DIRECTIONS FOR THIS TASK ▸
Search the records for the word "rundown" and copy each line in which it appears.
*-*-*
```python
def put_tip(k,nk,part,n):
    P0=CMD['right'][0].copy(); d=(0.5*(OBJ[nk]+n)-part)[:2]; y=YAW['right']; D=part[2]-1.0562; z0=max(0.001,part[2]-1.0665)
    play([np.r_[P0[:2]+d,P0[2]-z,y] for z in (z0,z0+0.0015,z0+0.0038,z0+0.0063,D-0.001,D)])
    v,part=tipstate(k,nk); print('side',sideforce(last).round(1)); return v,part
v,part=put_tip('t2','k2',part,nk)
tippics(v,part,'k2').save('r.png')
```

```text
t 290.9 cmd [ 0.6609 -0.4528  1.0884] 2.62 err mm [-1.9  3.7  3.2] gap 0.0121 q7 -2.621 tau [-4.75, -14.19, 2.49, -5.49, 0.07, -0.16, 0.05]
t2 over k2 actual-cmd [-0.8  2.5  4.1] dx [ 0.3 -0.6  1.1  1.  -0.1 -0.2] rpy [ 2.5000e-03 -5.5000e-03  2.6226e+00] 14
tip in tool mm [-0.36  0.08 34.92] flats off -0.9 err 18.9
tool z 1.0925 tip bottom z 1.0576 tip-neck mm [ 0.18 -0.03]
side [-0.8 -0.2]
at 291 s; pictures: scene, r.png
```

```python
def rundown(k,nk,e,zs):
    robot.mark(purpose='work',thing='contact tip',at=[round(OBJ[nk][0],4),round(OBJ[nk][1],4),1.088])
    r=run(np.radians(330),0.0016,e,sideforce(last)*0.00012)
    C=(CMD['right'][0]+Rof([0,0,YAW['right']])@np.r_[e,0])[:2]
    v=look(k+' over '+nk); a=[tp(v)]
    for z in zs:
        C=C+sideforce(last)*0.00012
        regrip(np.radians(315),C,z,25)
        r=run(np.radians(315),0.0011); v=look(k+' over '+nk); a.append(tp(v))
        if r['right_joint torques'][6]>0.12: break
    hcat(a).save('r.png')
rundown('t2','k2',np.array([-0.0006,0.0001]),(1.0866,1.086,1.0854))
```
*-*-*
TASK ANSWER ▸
def rundown(k,nk,e,zs):
rundown('t2','k2',np.array([-0.0006,0.0001]),(1.0866,1.086,1.0854))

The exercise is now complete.